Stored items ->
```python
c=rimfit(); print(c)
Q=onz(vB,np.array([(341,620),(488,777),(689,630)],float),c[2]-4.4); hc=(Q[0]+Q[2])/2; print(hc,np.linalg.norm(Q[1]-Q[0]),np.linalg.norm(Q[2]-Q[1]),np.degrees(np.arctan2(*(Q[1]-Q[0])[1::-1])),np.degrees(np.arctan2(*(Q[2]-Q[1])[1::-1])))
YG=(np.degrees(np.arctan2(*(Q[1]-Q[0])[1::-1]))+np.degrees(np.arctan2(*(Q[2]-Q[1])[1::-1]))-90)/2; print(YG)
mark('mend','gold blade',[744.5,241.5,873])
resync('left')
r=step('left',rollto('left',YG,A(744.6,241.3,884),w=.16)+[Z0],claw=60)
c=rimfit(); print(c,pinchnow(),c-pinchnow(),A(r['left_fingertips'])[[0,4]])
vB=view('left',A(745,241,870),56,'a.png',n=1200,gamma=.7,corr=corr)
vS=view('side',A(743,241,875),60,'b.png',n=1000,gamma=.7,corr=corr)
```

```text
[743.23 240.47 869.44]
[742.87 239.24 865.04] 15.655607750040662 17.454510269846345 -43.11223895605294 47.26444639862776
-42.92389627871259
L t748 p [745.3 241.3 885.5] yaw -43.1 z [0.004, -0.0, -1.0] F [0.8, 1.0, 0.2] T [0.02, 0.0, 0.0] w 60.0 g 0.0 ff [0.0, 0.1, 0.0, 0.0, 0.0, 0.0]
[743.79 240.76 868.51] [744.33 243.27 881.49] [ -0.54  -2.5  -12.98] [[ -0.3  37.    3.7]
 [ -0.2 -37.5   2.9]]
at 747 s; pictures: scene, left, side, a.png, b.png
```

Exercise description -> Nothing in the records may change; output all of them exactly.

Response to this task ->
```python
c=rimfit(); print(c)
Q=onz(vB,np.array([(341,620),(488,777),(689,630)],float),c[2]-4.4); hc=(Q[0]+Q[2])/2; print(hc,np.linalg.norm(Q[1]-Q[0]),np.linalg.norm(Q[2]-Q[1]),np.degrees(np.arctan2(*(Q[1]-Q[0])[1::-1])),np.degrees(np.arctan2(*(Q[2]-Q[1])[1::-1])))
YG=(np.degrees(np.arctan2(*(Q[1]-Q[0])[1::-1]))+np.degrees(np.arctan2(*(Q[2]-Q[1])[1::-1]))-90)/2; print(YG)
mark('mend','gold blade',[744.5,241.5,873])
resync('left')
r=step('left',rollto('left',YG,A(744.6,241.3,884),w=.16)+[Z0],claw=60)
c=rimfit(); print(c,pinchnow(),c-pinchnow(),A(r['left_fingertips'])[[0,4]])
vB=view('left',A(745,241,870),56,'a.png',n=1200,gamma=.7,corr=corr)
vS=view('side',A(743,241,875),60,'b.png',n=1000,gamma=.7,corr=corr)
```

```text
[743.23 240.47 869.44]
[742.87 239.24 865.04] 15.655607750040662 17.454510269846345 -43.11223895605294 47.26444639862776
-42.92389627871259
L t748 p [745.3 241.3 885.5] yaw -43.1 z [0.004, -0.0, -1.0] F [0.8, 1.0, 0.2] T [0.02, 0.0, 0.0] w 60.0 g 0.0 ff [0.0, 0.1, 0.0, 0.0, 0.0, 0.0]
[743.79 240.76 868.51] [744.33 243.27 881.49] [ -0.54  -2.5  -12.98] [[ -0.3  37.    3.7]
 [ -0.2 -37.5   2.9]]
at 747 s; pictures: scene, left, side, a.png, b.png
```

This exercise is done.